- Education: Harvard National University of Ireland, Galway Mount Holyoke College
- Occupations: Author, historian
- Writing career
- Language: English
- Subject: 19th century U.S. history
- Notable awards: Avery O. Craven Award

= Chandra Manning =

American historian

Chandra Manning is an American historian who specializes in 19th century U.S. History. A graduate of Mount Holyoke College, Manning went on to receive her Ph.D. from Harvard in 2002. She is a professor of history at Georgetown University. Manning has written several articles that have appeared in various journals and books, and is the author of the books What This Cruel War Was Over and Troubled Refuge: Struggling for Freedom in the Civil War.

==Education==
Chandra attended Mount Holyoke College where she received her B.A. summa cum laude, in history. She then attended the National University of Ireland, Galway where she received an M.Phil in Irish history and literature. She would later go on to receive her Ph.D. in History from Harvard.

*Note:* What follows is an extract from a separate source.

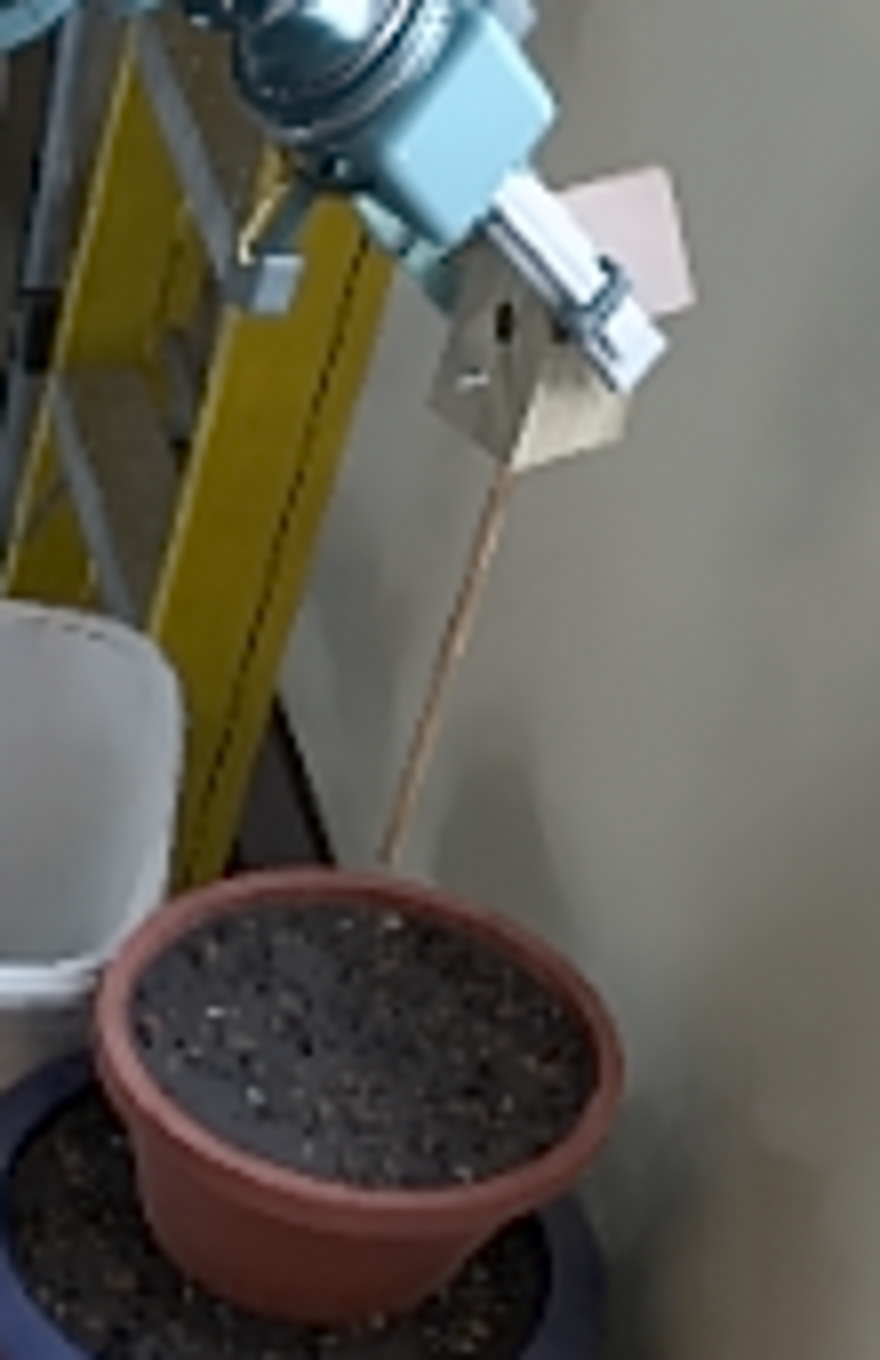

==Career and personal life==
Manning is currently a full professor of history at Georgetown University where she has taught since 2005. In 2015-2017 she took leave from Georgetown University to serve as Special Advisor to the Dean of the Radcliffe Institute for Advance Study at Harvard University. Prior to joining the faculty at Georgetown Prof. Manning was an assistant professor at Pacific Lutheran University in Tacoma, Washington. She has also lectured in history at Harvard University.

She splits her time between Georgetown and in Braintree, Massachusetts where she lives with her husband and two sons.

==Published work==
Manning published her most recent book, Troubled Refuge: Struggling for Freedom in the Civil War in 2016. Drawing on a wealth of military records, letters, and diaries the book examines the relationship between African Americans and the federal government forged in the contraband camps, which were refugee camps for escaped slaves. That relationship, which lasted beyond the war, would help destroy slavery, foreclose it reestablishment, while also redefining American citizenship in ways that are still with us today. Manning's first book, What This Cruel War Was Over was published in 2007 and focuses on the American Civil War. The book examines how soldiers on both sides of the war perceived slavery, and how this contentious issue may have influenced their ideas about the war and its purpose. Manning studied Union and Confederate soldiers' accounts in order to explain and understand why slavery defined the soldier's thinking about the war.

Manning has also written over a dozen articles published in both books and journals, such as North and South, Journal of the Civil War, The Chronicle of Higher Education, and the Journal of American History.

==Awards==
Manning's Trouble Refuge: Struggling for Freedom in the Civil War has been reviewed positively in publications such as the Wall Street Journal. The work was awarded the Jefferson Davis Prize and was a finalist for the Lincoln Prize. What This Cruel War Was Over has received many positive reviews. For this work, she was awarded the Avery O. Craven Award by the Organization of American Historians in 2007. She has also received honorable mention in the Lincoln Prize, the Jefferson Davis Prize, and in the Virginia Literary Award in Nonfiction competitions.